The Riemann hypothesis (1859) [11] is a brilliant proposition that remains unsolved. Using the sigma function under a complex number system shows a possible new pattern for understanding the distribution of prime numbers. [9] translated by David R. Wilkins, 1989.

The explicit Riemann formula is as follows:

$$\pi \left(x\right)=Li\left(x\right)-\sum _{\rho }Li\left(x^{\rho }\right)-log\left(2\right)+{\int }_x^{\infty }{\displaystyle \frac{dt}{t(t^2-1)log\left(t\right)}}$$

However, definitive proof of the pattern followed by the distribution of prime numbers still eludes us. While there has certainly been great progress, for large numbers, any structure that could define a pattern breaks down.

This hypothesis does not aim to resolve this issue because, due to the infinite nature of prime numbers, it is impossible to do so. Nevertheless, we can discover fascinating aspects that will greatly advance our understanding of the structure of the set of natural numbers, which we can then extend to other sets.

3.1. What Are the Gaps like?

Many authors have defined the separation between two consecutive prime numbers as the difference between them. The general equation is $g_n=(p_{n+1}-p_n)$, which results in an even number of spaces except between 2 and 3. These spaces are denoted as $g_1,g_2,g_3,\cdots ,g_n$.

In the present hypothesis, the real gaps between consecutive primes are the places occupied by composite numbers in strict order between two primes. We cannot use the arithmetical difference because the position of $\left(p_n\right)$ and $\left(p_{n+1}\right)$ are occupied by themselves. Therefore, we need to subtract one at this difference.

Taking these premises into account, the gaps between prime numbers have the following properties:

• All spaces between consecutive prime numbers are odd, except for the space between 2 and 3, which is zero.
• Some gaps are prime numbers and are sometimes preserved in extensions.
• The separation between two twin prime numbers is always one.
• The pattern of all spaces between consecutive primes is the separation between the first eight primes. Thus, one can use this pattern to extend the distance between primes separated by a composite odd number.
• The position of each prime number in the initial base structure is precisely defined, and this pattern continues for all prime numbers.
• All primes are supported only by eight columns.

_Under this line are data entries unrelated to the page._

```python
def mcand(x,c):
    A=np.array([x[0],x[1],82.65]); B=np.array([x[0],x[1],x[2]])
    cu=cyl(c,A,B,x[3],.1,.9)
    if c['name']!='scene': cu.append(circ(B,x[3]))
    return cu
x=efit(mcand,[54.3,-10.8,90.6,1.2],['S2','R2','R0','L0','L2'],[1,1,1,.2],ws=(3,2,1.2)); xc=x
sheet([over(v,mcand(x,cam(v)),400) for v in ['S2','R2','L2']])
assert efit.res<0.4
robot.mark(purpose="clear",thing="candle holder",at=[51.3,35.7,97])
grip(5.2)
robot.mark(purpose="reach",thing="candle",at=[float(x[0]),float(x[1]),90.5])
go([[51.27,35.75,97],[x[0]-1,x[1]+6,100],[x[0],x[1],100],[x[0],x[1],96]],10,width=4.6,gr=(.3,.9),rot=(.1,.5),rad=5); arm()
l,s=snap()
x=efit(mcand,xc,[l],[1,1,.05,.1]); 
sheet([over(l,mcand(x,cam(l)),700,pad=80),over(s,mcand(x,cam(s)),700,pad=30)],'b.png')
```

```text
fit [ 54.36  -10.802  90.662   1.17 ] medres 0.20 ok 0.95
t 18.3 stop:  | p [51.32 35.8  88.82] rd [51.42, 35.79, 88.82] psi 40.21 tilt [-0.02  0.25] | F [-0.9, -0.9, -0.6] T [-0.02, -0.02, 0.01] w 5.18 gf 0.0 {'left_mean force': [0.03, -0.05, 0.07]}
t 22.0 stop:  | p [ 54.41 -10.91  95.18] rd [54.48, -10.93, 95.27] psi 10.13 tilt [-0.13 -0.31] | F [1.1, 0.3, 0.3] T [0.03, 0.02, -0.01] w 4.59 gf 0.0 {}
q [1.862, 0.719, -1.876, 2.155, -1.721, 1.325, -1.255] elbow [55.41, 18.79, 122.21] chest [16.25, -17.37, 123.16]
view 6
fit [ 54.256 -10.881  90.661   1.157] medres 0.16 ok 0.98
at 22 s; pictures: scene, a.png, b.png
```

By doing this, we reduce the range of possible prime numbers to 30 digits. Since the sequence increases by a factor of 10, we can expand the search range to include larger prime numbers and break down each basic structure within it.

3.2. Looking for a Equation

According to the proposed structure, we can determine how prime numbers are interspersed to occupy the available spaces through a function that relates their factorization in a sequence.

• The factors of 3 and 5 are included in the structure by their own weight. Therefore, we do not need to worry about them.
• The factors of $7,11,13,17,\cdots$. are the numbers that need to be distributed among the eight spaces.
• The remaining spaces must to be prime numbers.
• Factoring by each prime in successive sequences explains why some of the eight places are occupied by these products. As the number line increases, so does the ratio of odd composite numbers.
• Every prime number greater than 5 must be factored by all the primes that come after it, as well as by itself.

  $$7·(7,11,13,17,19,\cdots ,)$$

  $$11·(11,13,17,19,23,\cdots ,)$$

  $$13·(13,17,19,23,29,\cdots ,)$$

  $$17·(17,19,23,29,\cdots ,)$$

  $$19·(19,23,29,\cdots ,)$$

  $$23·(23,29,\cdots ,)$$

  $$29·(29,\cdots ,)$$

  and so on.
• A large number of composite odd numbers is produced by factoring 7. This number decreases as the sequence of larger prime numbers increases.
• The product of each prime factorization is always an odd composite number that replaces a prime number structurally.
• The gaps between primes can be determined precisely from the initial basic structure and will increase when odd composites are introduced. See Figure 2.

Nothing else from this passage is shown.